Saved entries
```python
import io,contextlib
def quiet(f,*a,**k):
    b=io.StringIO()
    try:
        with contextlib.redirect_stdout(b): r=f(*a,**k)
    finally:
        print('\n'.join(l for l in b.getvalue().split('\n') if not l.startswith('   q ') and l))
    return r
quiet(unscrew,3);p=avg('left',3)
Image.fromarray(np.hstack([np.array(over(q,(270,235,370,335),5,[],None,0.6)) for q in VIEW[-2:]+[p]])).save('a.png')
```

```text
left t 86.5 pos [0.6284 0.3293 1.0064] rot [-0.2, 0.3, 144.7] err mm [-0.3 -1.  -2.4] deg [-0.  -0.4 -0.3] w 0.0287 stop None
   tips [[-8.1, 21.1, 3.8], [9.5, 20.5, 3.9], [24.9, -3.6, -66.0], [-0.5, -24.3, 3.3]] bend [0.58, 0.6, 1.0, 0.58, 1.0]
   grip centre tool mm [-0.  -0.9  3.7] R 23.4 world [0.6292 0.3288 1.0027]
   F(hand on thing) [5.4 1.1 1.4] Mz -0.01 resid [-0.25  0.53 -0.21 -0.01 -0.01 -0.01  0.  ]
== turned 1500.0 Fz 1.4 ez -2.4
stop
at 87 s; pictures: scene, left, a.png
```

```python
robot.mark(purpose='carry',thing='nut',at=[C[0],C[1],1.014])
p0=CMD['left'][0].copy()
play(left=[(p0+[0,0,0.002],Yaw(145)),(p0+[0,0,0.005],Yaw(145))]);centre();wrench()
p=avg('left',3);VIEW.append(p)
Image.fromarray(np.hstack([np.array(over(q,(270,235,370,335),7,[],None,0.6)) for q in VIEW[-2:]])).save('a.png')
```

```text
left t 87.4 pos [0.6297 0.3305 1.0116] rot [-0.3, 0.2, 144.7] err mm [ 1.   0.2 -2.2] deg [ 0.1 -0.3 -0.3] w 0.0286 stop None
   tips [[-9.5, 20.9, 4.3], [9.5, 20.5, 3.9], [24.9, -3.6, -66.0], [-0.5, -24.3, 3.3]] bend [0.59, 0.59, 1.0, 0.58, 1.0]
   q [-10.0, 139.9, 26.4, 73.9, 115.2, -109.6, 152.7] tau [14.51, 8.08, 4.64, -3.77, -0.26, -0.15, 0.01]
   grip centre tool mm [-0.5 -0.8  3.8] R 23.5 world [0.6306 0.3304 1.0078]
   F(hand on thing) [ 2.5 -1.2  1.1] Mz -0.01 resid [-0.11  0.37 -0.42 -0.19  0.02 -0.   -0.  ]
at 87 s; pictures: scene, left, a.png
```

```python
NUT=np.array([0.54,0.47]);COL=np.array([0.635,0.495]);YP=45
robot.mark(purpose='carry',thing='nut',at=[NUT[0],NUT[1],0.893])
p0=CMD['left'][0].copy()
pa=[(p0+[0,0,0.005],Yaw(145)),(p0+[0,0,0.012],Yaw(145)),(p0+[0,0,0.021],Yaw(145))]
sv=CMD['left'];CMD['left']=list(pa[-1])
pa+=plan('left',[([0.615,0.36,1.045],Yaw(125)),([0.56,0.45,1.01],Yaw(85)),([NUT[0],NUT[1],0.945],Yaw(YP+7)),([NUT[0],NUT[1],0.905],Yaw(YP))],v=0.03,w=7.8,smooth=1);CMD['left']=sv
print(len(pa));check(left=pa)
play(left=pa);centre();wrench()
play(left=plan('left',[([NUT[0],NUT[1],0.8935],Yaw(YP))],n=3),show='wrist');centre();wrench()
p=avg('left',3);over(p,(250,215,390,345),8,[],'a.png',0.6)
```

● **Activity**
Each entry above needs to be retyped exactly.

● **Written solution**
```python
import io,contextlib
def quiet(f,*a,**k):
    b=io.StringIO()
    try:
        with contextlib.redirect_stdout(b): r=f(*a,**k)
    finally:
        print('\n'.join(l for l in b.getvalue().split('\n') if not l.startswith('   q ') and l))
    return r
quiet(unscrew,3);p=avg('left',3)
Image.fromarray(np.hstack([np.array(over(q,(270,235,370,335),5,[],None,0.6)) for q in VIEW[-2:]+[p]])).save('a.png')
```

```text
left t 86.5 pos [0.6284 0.3293 1.0064] rot [-0.2, 0.3, 144.7] err mm [-0.3 -1.  -2.4] deg [-0.  -0.4 -0.3] w 0.0287 stop None
   tips [[-8.1, 21.1, 3.8], [9.5, 20.5, 3.9], [24.9, -3.6, -66.0], [-0.5, -24.3, 3.3]] bend [0.58, 0.6, 1.0, 0.58, 1.0]
   grip centre tool mm [-0.  -0.9  3.7] R 23.4 world [0.6292 0.3288 1.0027]
   F(hand on thing) [5.4 1.1 1.4] Mz -0.01 resid [-0.25  0.53 -0.21 -0.01 -0.01 -0.01  0.  ]
== turned 1500.0 Fz 1.4 ez -2.4
stop
at 87 s; pictures: scene, left, a.png
```

```python
robot.mark(purpose='carry',thing='nut',at=[C[0],C[1],1.014])
p0=CMD['left'][0].copy()
play(left=[(p0+[0,0,0.002],Yaw(145)),(p0+[0,0,0.005],Yaw(145))]);centre();wrench()
p=avg('left',3);VIEW.append(p)
Image.fromarray(np.hstack([np.array(over(q,(270,235,370,335),7,[],None,0.6)) for q in VIEW[-2:]])).save('a.png')
```

```text
left t 87.4 pos [0.6297 0.3305 1.0116] rot [-0.3, 0.2, 144.7] err mm [ 1.   0.2 -2.2] deg [ 0.1 -0.3 -0.3] w 0.0286 stop None
   tips [[-9.5, 20.9, 4.3], [9.5, 20.5, 3.9], [24.9, -3.6, -66.0], [-0.5, -24.3, 3.3]] bend [0.59, 0.59, 1.0, 0.58, 1.0]
   q [-10.0, 139.9, 26.4, 73.9, 115.2, -109.6, 152.7] tau [14.51, 8.08, 4.64, -3.77, -0.26, -0.15, 0.01]
   grip centre tool mm [-0.5 -0.8  3.8] R 23.5 world [0.6306 0.3304 1.0078]
   F(hand on thing) [ 2.5 -1.2  1.1] Mz -0.01 resid [-0.11  0.37 -0.42 -0.19  0.02 -0.   -0.  ]
at 87 s; pictures: scene, left, a.png
```

```python
NUT=np.array([0.54,0.47]);COL=np.array([0.635,0.495]);YP=45
robot.mark(purpose='carry',thing='nut',at=[NUT[0],NUT[1],0.893])
p0=CMD['left'][0].copy()
pa=[(p0+[0,0,0.005],Yaw(145)),(p0+[0,0,0.012],Yaw(145)),(p0+[0,0,0.021],Yaw(145))]
sv=CMD['left'];CMD['left']=list(pa[-1])
pa+=plan('left',[([0.615,0.36,1.045],Yaw(125)),([0.56,0.45,1.01],Yaw(85)),([NUT[0],NUT[1],0.945],Yaw(YP+7)),([NUT[0],NUT[1],0.905],Yaw(YP))],v=0.03,w=7.8,smooth=1);CMD['left']=sv
print(len(pa));check(left=pa)
play(left=pa);centre();wrench()
play(left=plan('left',[([NUT[0],NUT[1],0.8935],Yaw(YP))],n=3),show='wrist');centre();wrench()
p=avg('left',3);over(p,(250,215,390,345),8,[],'a.png',0.6)
```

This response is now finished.